In response to feedback, the SGX relaxed the MTP rule in December so that a mainboard-listed firm that maintains a six-month average daily market capitalisation of over $40 million will not be put on the watch list even if it misses the 20-cent MTP requirement.
The revised criteria proved a boon for two companies, which exited the watch list yesterday under the latest assessment.
Drilling rig owner Jasper Investments and petroleum exploration and production firm Interra Resources were removed from the list, thanks to the new market cap criteria. The SGX also said that if the MTP rule had not been refined, a "significantly higher" number of firms would have been put on the list.
But the number of firms on the watch list has not fallen.
When the MTP was introduced last March, 57 companies failed to meet the rule. Now, it is 66. (The other 12 making up the total 78 on the watch list are there for failing to meet the financial criteria.)

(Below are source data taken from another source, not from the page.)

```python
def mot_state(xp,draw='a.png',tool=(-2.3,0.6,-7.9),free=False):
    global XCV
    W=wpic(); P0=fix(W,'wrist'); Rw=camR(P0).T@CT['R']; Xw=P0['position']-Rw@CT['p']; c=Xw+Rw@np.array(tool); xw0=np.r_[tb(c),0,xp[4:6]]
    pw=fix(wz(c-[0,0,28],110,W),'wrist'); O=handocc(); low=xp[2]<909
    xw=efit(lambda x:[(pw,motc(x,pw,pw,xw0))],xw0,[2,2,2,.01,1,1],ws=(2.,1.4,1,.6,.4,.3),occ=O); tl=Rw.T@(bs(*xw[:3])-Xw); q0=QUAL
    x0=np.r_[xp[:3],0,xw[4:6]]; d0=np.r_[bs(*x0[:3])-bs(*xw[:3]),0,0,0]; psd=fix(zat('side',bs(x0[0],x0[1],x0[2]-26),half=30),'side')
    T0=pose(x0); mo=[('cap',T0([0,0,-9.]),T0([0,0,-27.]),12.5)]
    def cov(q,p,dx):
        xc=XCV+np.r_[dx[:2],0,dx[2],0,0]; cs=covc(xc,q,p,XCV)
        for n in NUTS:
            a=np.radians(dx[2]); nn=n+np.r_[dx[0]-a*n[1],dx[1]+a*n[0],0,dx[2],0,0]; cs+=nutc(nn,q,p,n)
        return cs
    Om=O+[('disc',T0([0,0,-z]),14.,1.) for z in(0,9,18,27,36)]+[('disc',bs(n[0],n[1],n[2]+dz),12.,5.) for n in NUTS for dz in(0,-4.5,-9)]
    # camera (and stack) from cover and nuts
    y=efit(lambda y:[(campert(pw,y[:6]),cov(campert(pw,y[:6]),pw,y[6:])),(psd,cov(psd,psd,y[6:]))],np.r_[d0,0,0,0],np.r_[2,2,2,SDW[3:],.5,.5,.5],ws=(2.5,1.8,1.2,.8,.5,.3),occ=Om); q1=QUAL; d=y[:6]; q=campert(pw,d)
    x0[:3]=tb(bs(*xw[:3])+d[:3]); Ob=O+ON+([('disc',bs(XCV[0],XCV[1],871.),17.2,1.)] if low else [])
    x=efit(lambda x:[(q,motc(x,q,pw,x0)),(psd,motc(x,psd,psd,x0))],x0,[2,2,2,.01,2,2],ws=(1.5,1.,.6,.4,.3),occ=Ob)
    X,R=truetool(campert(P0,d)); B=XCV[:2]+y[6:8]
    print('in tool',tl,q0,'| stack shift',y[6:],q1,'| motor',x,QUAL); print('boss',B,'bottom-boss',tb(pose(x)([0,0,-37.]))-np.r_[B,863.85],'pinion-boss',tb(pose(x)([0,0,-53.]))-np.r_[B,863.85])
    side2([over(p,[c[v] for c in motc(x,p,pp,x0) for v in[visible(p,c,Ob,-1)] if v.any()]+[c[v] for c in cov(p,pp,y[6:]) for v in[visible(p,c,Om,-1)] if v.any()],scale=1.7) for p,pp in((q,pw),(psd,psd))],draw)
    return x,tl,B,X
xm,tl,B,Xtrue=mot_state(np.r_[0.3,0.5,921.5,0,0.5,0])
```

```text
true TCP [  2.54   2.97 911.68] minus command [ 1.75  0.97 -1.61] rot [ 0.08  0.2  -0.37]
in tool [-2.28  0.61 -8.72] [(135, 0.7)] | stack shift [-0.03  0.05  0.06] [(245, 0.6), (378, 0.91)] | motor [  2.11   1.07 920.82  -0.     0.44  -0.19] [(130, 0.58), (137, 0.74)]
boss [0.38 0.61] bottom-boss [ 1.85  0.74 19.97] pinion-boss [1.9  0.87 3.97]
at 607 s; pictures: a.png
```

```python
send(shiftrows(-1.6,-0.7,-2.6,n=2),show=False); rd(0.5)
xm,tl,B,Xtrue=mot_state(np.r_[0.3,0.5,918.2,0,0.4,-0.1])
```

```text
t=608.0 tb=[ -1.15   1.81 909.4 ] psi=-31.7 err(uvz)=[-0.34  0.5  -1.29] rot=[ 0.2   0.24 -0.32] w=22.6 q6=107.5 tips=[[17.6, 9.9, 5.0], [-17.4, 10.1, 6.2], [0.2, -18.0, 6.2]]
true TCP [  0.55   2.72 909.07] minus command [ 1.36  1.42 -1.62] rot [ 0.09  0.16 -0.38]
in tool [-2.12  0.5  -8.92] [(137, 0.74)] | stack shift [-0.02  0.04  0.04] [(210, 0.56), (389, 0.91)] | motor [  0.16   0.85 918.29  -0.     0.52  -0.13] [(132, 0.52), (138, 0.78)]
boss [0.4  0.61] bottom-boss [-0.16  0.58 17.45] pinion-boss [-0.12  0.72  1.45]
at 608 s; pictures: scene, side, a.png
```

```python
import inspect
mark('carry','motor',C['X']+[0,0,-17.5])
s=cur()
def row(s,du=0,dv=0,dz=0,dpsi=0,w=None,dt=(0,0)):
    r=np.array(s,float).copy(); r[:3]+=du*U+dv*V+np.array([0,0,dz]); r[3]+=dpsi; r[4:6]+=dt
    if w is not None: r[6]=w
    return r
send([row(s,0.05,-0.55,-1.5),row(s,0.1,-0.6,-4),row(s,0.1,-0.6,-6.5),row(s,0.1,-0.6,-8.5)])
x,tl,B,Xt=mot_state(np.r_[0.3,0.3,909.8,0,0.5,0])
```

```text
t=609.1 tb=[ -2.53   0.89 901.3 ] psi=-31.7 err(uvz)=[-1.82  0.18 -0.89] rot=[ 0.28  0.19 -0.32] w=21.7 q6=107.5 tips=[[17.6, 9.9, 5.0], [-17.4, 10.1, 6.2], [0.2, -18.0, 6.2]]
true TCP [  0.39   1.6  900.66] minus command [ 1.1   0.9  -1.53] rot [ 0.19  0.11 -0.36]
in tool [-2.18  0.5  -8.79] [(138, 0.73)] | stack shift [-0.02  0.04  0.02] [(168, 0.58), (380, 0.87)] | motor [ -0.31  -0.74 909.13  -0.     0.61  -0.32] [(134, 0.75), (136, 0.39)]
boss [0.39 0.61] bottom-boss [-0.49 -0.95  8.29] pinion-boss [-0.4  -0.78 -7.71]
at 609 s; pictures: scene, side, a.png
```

Mr Leon Yee, a lawyer and independent director of Federal International, which was one of over 100 issuers that previously resorted to share consolidations to meet the MTP, said: "There is a mismatch between financial performance and share price performance in Singapore, because of the low liquidity of our markets.
"As the years go by, more companies will go on the watch list, because there is only so much liquidity to go around. Until now, the regulator is still stuck on this. The fact of the matter is, it is not working out for issuers."
Firms on the watch list have three years to meet the MTP or financial criteria. Otherwise, they face a delisting.
Perhaps, more tweaks to the MTP rule are not out of the question. In April, Professor Tan Cheng Han, the new chairman of RegCo, which is taking over all of SGX's regulatory functions, declared that he would not be afraid to reassess sacred cows in the rules framework.